Dora Amorim Do Caderno C/JC
“George tinha duas personalidades bem distintas. Para ele ou era preto ou branco”. O comentário do baterista Ringo Starr sobre o amigo e colega de banda George Harrison veio bem a calhar para o filme George Harrison: living in the material world, do cineasta Martin Scorsese, sobre o guitarrista dos Beatles. A obra já exibida pela televisão americana, pelo HBO, no início de outubro, deve estrear no Brasil, no mesmo canal, ainda em 2011.
Há exatamente dez anos, o guitarrista falecia, aos 58 anos, vítima de um câncer. O filme de Scorsese não se debruça apenas na produção musical de Harrison, embora ela ocupe, é claro, um papel definitivo na sua vida. “Todas as relações de George foram estabelecidas a partir da música”, diz Olívia, esposa do guitarrista. No entanto, talvez o mais curioso seja a forma como George vivia no “mundo material”. Em meio ao frenesi em torno dos Beatles, ele tinha uma rotina extremamente espiritualizada. Meditava todos os dias e era amigo íntimo do músico indiano Ravi Shankar.
Conhecido como o beatle quieto, Harrison é visto também como o integrante mais amoroso e amigável. Mas, não deixava de protagonizar momentos mais raivosos. Com depoimentos de Olivia e Dhani Harrison, dos músicos Eric Clapton, Paul McCartney, Ringo Starr, da ex-mulher Pattie Boyd, do diretor Terry Gilliam, entre outros amigos, a produção tem quase três horas e meia.

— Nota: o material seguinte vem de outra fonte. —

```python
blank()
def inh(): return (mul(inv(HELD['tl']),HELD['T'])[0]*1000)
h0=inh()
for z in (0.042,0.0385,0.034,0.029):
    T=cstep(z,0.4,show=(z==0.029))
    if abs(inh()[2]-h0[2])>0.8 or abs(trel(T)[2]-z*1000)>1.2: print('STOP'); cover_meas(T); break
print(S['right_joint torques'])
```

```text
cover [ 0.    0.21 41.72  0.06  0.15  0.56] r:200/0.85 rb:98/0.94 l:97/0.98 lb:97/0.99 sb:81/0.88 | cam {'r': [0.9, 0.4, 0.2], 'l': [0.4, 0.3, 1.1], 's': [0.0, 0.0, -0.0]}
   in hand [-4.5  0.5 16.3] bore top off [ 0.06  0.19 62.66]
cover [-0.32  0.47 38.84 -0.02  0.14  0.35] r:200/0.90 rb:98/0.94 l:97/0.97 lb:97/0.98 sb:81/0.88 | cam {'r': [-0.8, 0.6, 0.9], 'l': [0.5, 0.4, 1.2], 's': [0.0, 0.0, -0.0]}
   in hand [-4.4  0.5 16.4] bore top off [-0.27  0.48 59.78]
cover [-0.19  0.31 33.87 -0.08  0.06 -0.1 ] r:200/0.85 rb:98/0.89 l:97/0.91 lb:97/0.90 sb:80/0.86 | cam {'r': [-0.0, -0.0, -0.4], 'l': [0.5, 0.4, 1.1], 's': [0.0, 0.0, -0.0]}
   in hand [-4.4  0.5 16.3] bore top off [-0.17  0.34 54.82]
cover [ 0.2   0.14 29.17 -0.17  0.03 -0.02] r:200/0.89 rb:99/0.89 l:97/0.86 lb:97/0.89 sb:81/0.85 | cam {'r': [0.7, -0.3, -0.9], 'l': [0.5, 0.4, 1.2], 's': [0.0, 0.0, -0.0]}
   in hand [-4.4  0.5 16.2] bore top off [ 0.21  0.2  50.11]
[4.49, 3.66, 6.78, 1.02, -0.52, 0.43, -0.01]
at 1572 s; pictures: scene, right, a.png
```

É um filme sobre um homem quieto e recluso, que aprendeu a lidar com a fama e encontrou na religiosidade indiana um conforto para a vida terrena, era um Hare Krishna de cabelos grandes e barbas. Um músico extremamente inventivo, um bom amigo, um pai protetor e um marido que amava as mulheres. Pelo menos essa é a resposta de Olívia ao ser questionada sobre as puladas de cerca: “George amava as mulheres e elas também amavam ele”.
Depois de ter dirigido No direction home (2005), documentário sobre Bob Dylan e Shine a light (2008), sobre os Rolling Stones, Scorsese foi convidado por Olívia, produtora executiva, para liderar o projeto. Living in the material world tem os seus momentos confusos e deixa de fora algumas explicações. O fim da relação entre Pattie e George e o casamento dela com o amigo do músico, Eric Clapton, por exemplo, é tratado através de vários olhares controversos.

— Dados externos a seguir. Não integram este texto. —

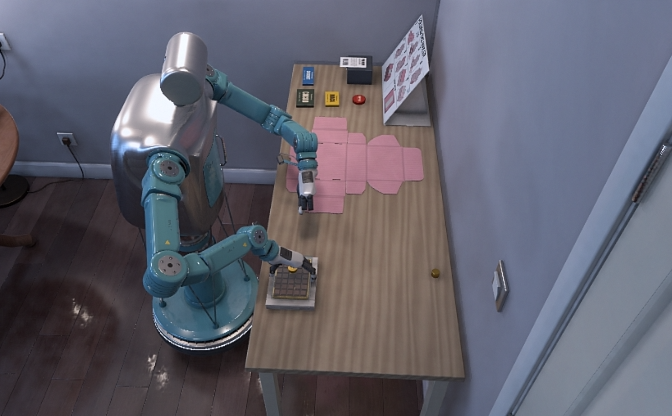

Embora comente a origem da composição de My sweet lord, não há nenhuma menção ao plágio, pelo qual George foi acusado. Em compensação, Scorsese dá aos espectadores ótimos depoimentos, como o de Paul McCartney tentando justificar a sua liderança nos Beatles ou de Ringo Starr falando das últimas palavras que escutou do amigo.
Atrás de flores vermelhas, George encara a câmera com desconfiança. É dessa forma que Scorsese inicia e termina a obra, com a imagem do beatle quieto, que soube conciliar as cobranças do mundo material e as conquistas de uma cultura espiritualizada.